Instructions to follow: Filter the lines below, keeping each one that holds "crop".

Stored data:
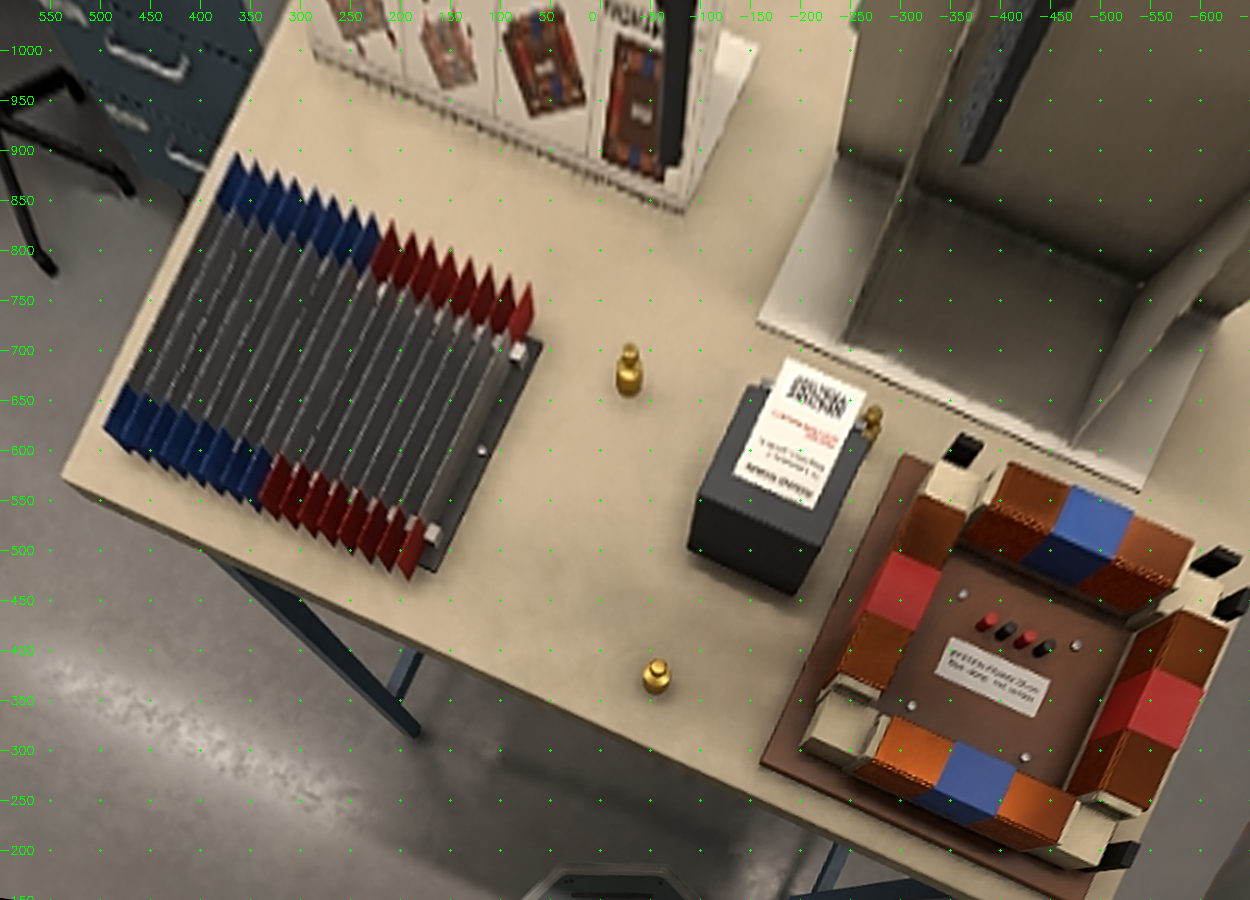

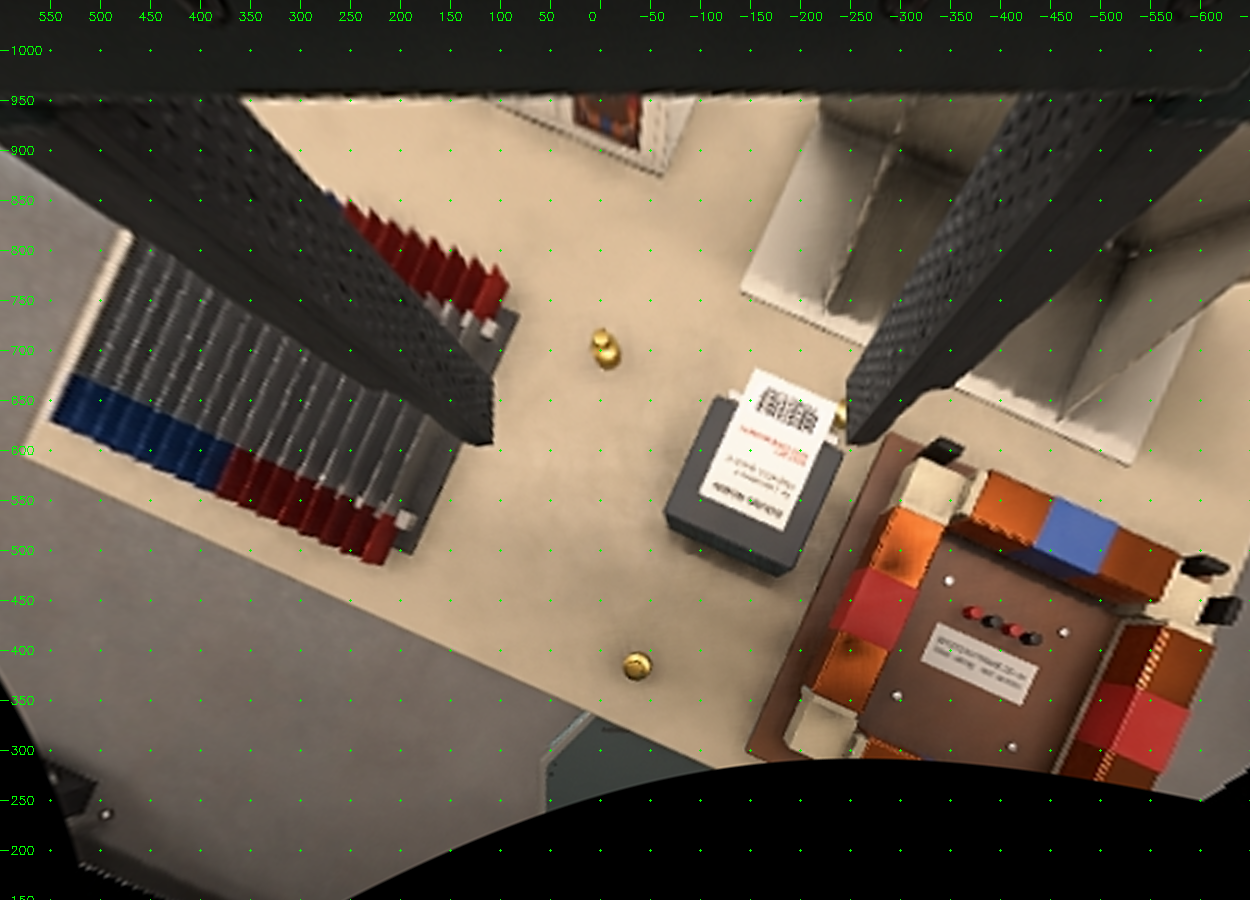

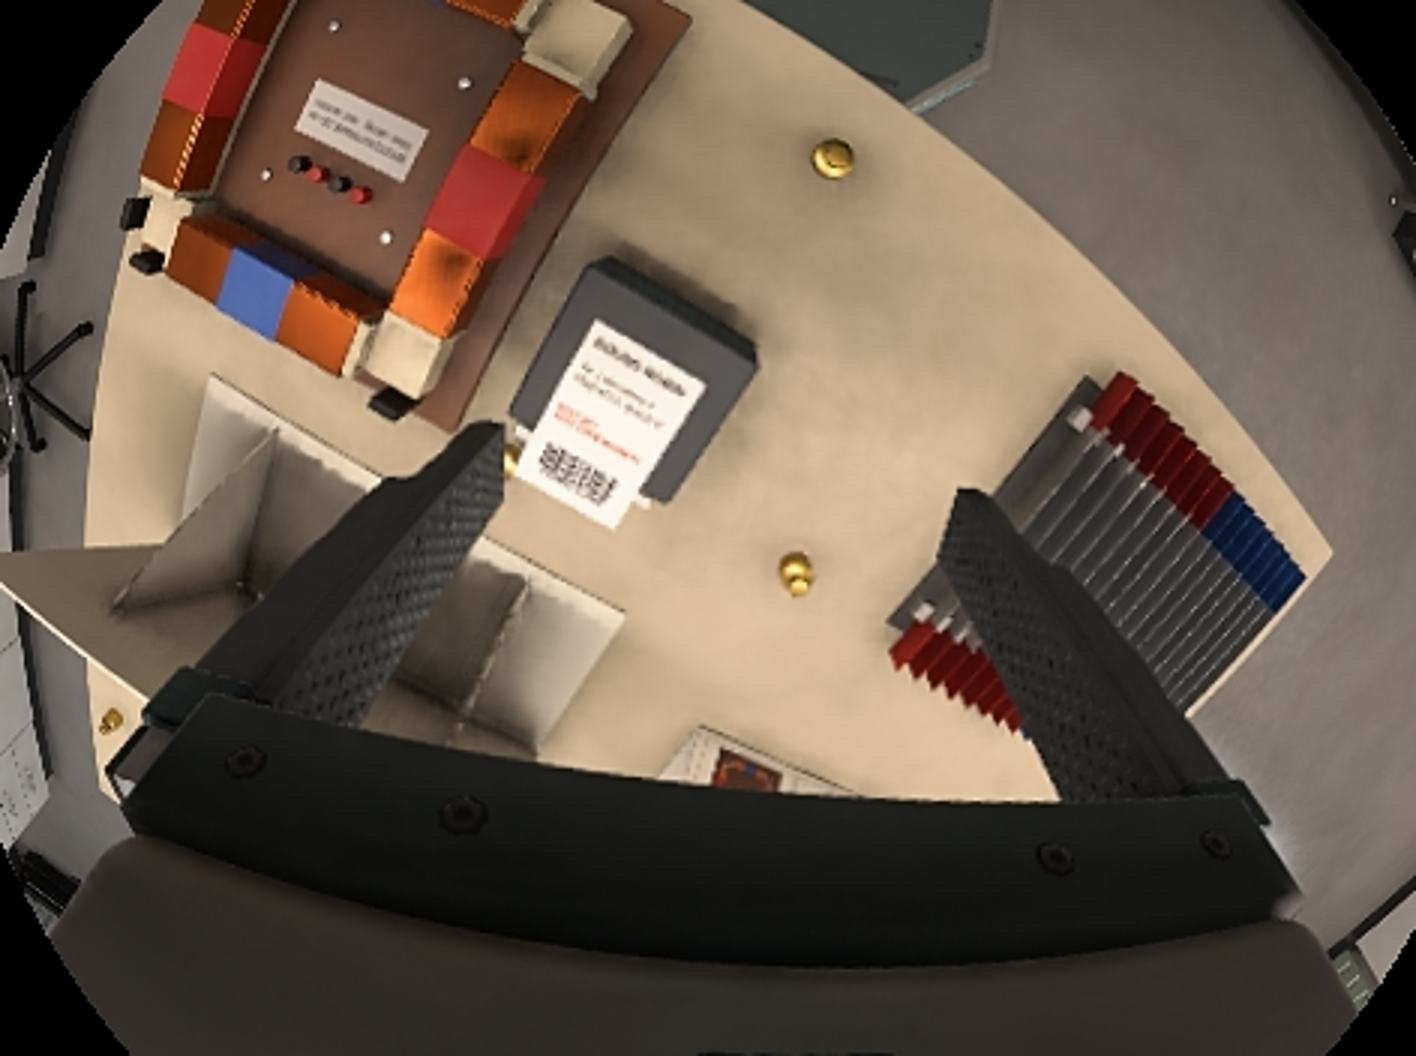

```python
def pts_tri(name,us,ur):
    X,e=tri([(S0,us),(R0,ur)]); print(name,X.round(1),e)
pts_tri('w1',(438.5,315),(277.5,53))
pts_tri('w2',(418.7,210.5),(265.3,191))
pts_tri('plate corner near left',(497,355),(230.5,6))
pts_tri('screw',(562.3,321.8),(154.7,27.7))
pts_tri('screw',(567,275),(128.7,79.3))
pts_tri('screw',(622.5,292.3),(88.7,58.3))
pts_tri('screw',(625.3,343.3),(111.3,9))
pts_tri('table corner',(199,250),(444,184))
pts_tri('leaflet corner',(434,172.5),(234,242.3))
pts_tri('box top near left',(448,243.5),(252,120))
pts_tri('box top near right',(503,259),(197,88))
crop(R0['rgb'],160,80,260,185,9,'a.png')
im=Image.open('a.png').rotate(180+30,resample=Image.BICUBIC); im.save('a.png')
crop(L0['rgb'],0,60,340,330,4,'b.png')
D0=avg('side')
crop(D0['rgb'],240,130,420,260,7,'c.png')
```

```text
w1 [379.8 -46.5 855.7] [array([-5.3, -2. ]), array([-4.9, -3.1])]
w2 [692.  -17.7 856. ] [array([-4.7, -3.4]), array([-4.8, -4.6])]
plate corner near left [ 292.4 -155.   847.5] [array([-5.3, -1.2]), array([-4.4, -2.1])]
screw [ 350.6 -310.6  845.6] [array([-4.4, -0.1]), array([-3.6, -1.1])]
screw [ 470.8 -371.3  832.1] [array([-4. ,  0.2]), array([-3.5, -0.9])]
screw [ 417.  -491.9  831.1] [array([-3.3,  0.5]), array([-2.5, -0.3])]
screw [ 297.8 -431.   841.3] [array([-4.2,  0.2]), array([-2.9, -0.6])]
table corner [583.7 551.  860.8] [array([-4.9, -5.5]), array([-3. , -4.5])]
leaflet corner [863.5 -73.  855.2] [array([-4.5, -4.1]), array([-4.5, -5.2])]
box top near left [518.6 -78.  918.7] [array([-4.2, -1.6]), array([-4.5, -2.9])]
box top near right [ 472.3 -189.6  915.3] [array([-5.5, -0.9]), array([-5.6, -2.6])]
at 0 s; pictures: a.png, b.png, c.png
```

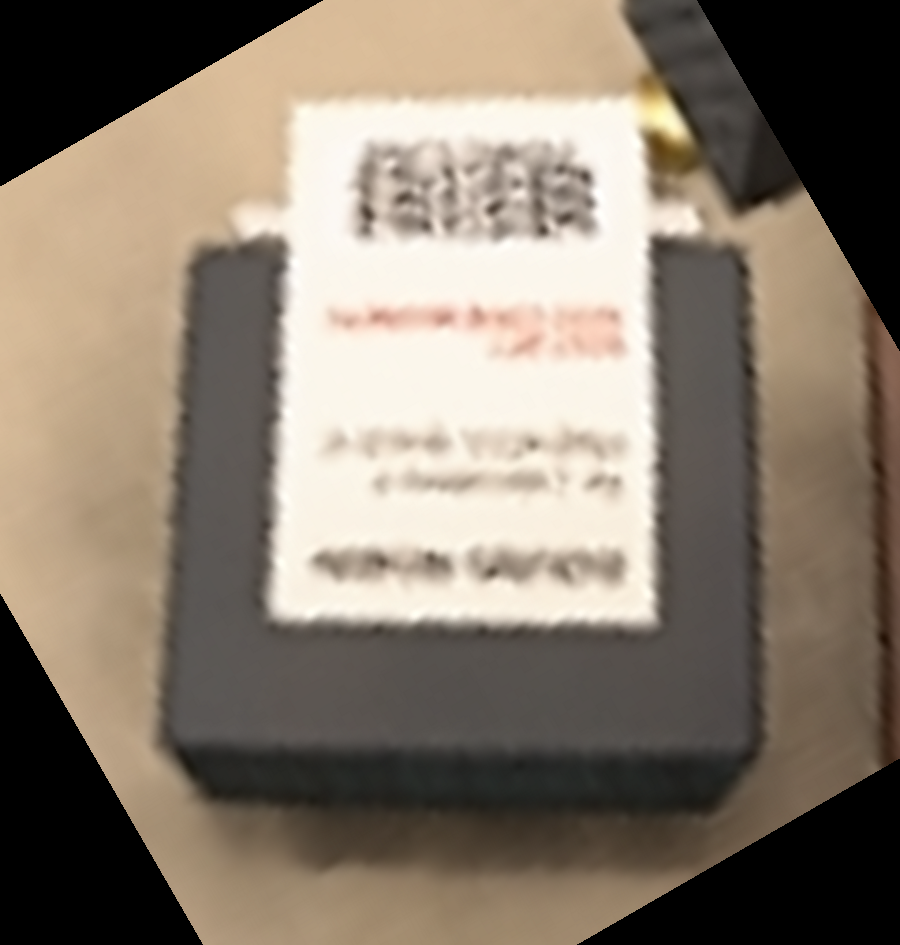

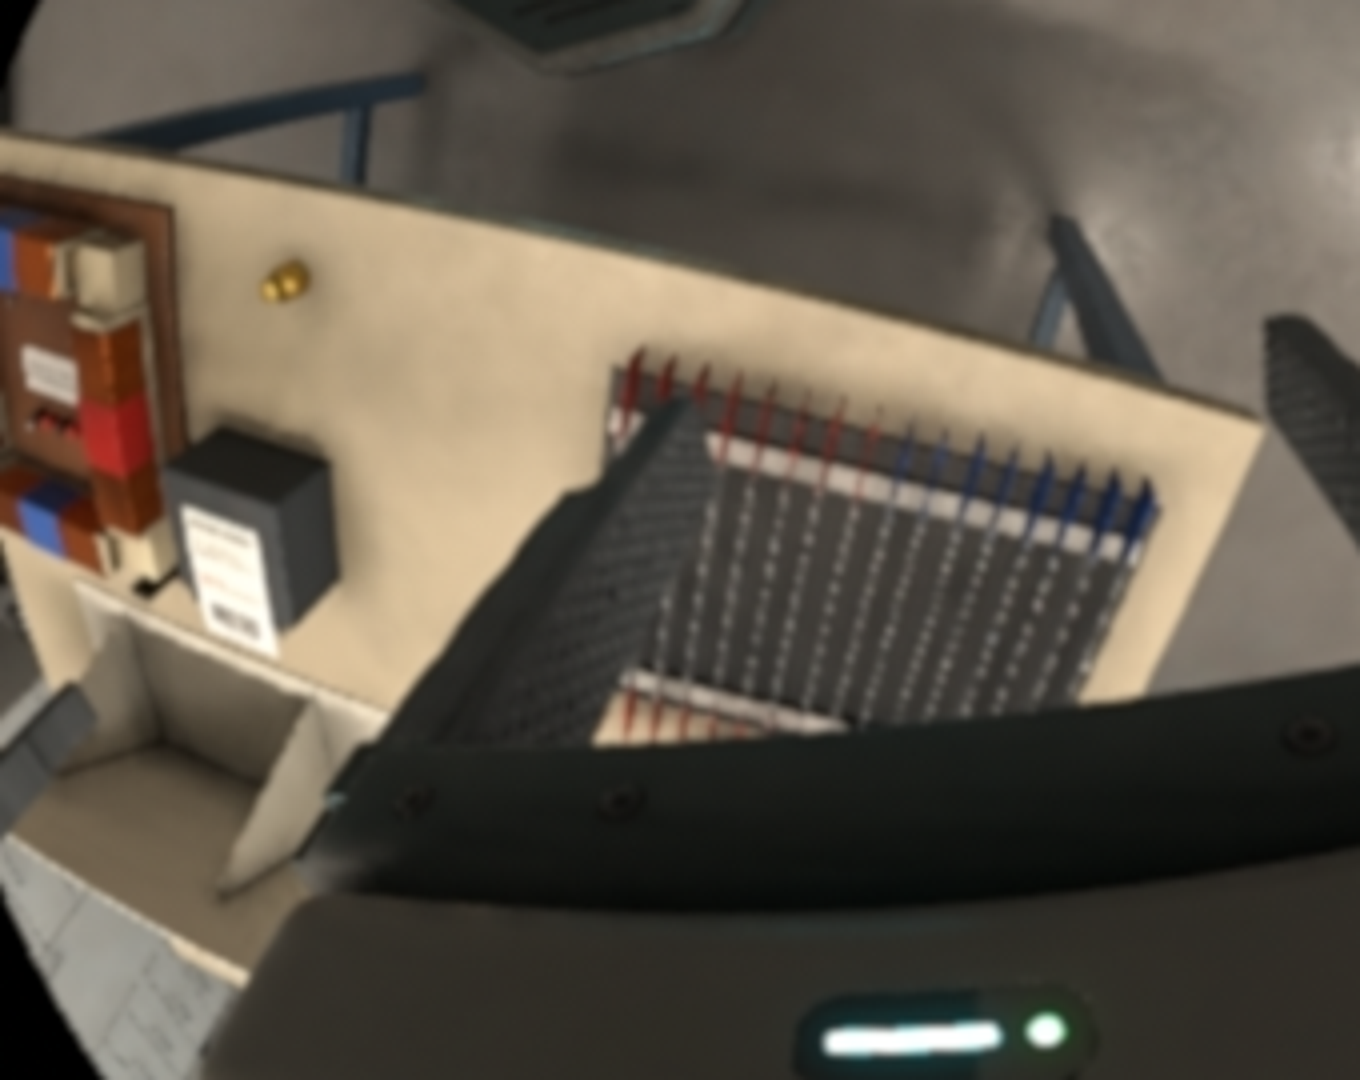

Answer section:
crop(R0['rgb'],160,80,260,185,9,'a.png')
crop(L0['rgb'],0,60,340,330,4,'b.png')
crop(D0['rgb'],240,130,420,260,7,'c.png')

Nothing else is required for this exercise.